Carbon isotope fractionation during diamond growth in depleted peridotite: Counterintuitive insights from modelling water-maximum CHO fluids as multi-component systems

摘要

Because of the inability of depleted cratonic peridotites to effectively buffer oxygen fugacities when infiltrated by CHO or carbonatitic fluids, it has been proposed recently (Luth and Stachel, 2014) that diamond formation in peridotites typicallY does not occur by rock-buffered redox reactions as previously thought but by an oxygen-conserving reaction in which minor coexisting CH4 and CO2 components in a water-rich fluid react to form diamond (CO2 + CH4 = 2C + 2H(2)O).
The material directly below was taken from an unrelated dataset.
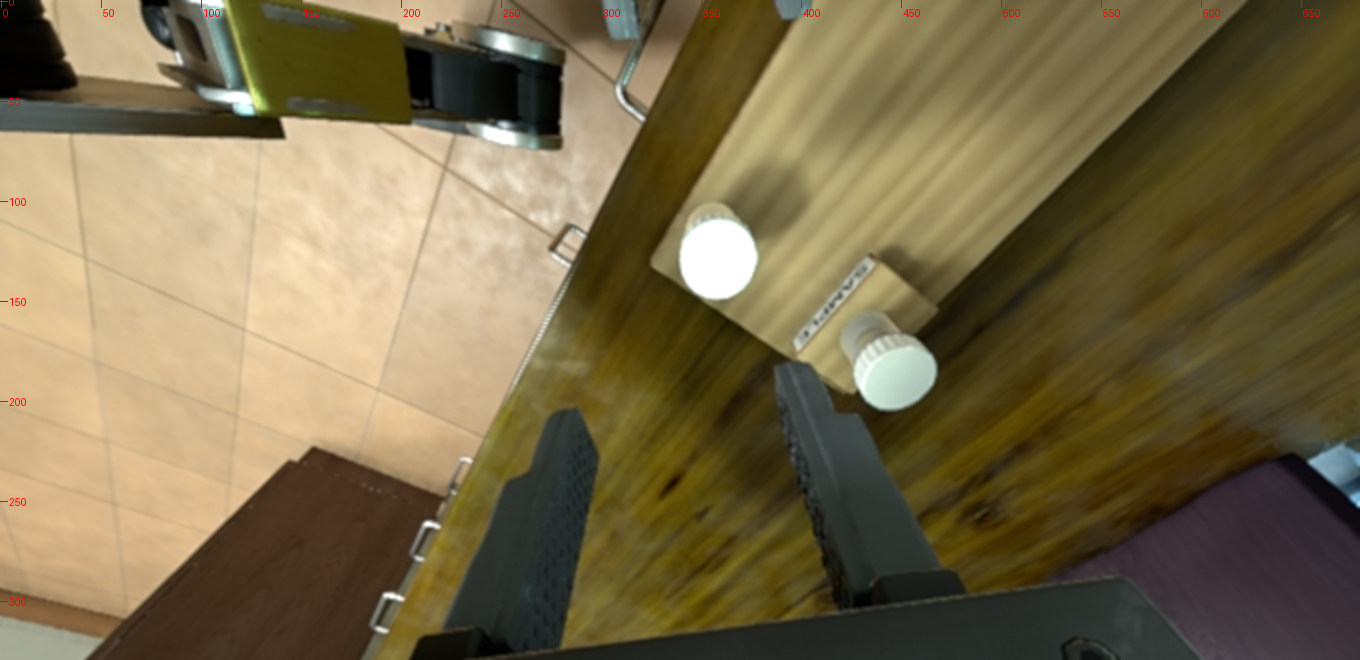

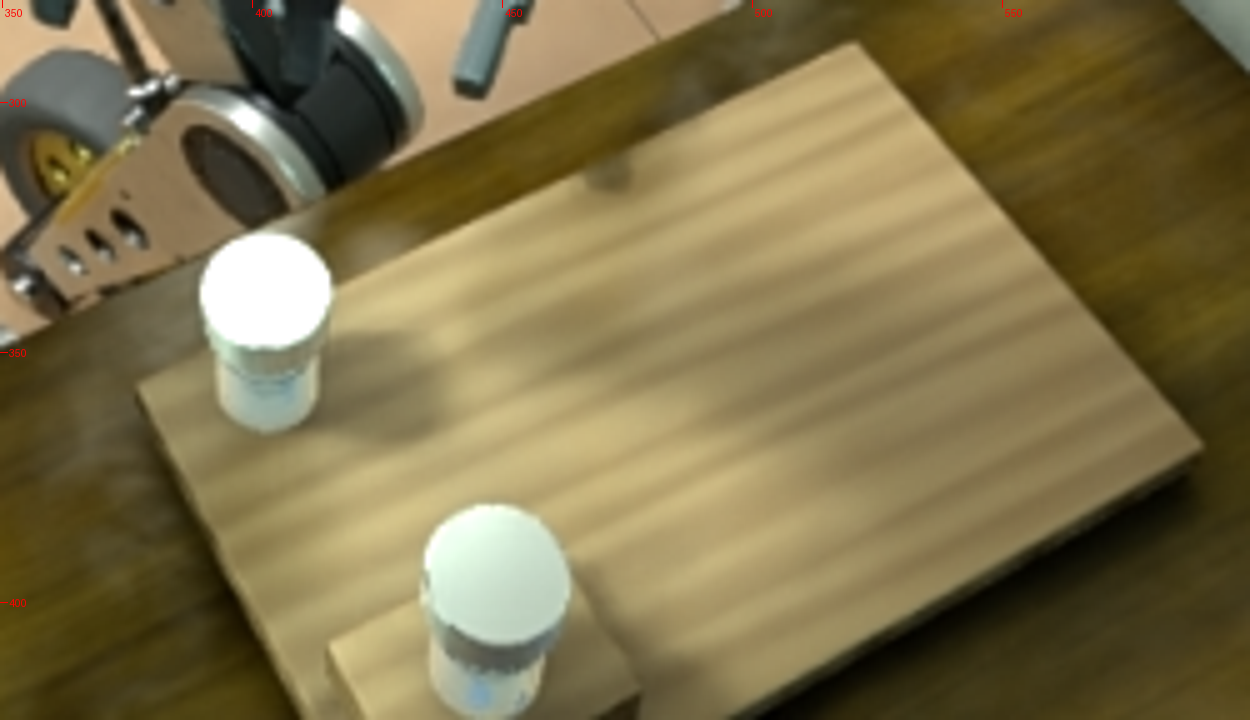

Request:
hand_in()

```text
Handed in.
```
In such fluid-buffered systems, carbon isotope fractionation during diamond precipitation occurs in the presence of two dominant fluid carbon species. Carbon isotope modelling of diamond precipitation from mixed CH4- and CO2-bearing fluids reveals unexpected fundamental differences relative to diamond crystallization from a single carbon fluid species: (1) irrespective of which carbon fluid species (CH4 or CO2) is dominant in the initial fluid, diamond formation is invariably associated with progressive minor (<1 parts per thousand) enrichment of diamond in C-13 as crystallization proceeds. This is in contrast to diamond precipitation by rock-buffered redox processes from a fluid containing only a single carbon species, which can result in either progressive C-13 enrichment (CO2 or carbonate fluids) or C-13 depletion (CH4 fluids) in the diamond. (2) Fluid speciation is the key factor controlling diamond delta C-13 values; as X-CO2 (X-CO2 = CO2/[CO2 + CH4]) in the initial fluid increases from 0.1 to 0.9 (corresponding to an increase in fO(2) of 0.8 log units), the carbon isotope composition of the first-precipitated diamond decreases by 3.7 parts per thousand. The tight mode in delta C-13 of -5 +/- 1%o for diamonds worldwide places strict constraints on the dominant range of X-CO2 in water-rich fluids responsible for diamond formation. Specifically, precipitation of diamonds with delta C-13 values in the range -4 to -6%o from mantle-derived fluids with an average delta C-13 value of -5 parts per thousand (derived from evidence not related to diamonds) requires that diamond-forming fluids were relatively reduced and had methane as the dominant carbon species (X-CO2 = 0.1-0.5).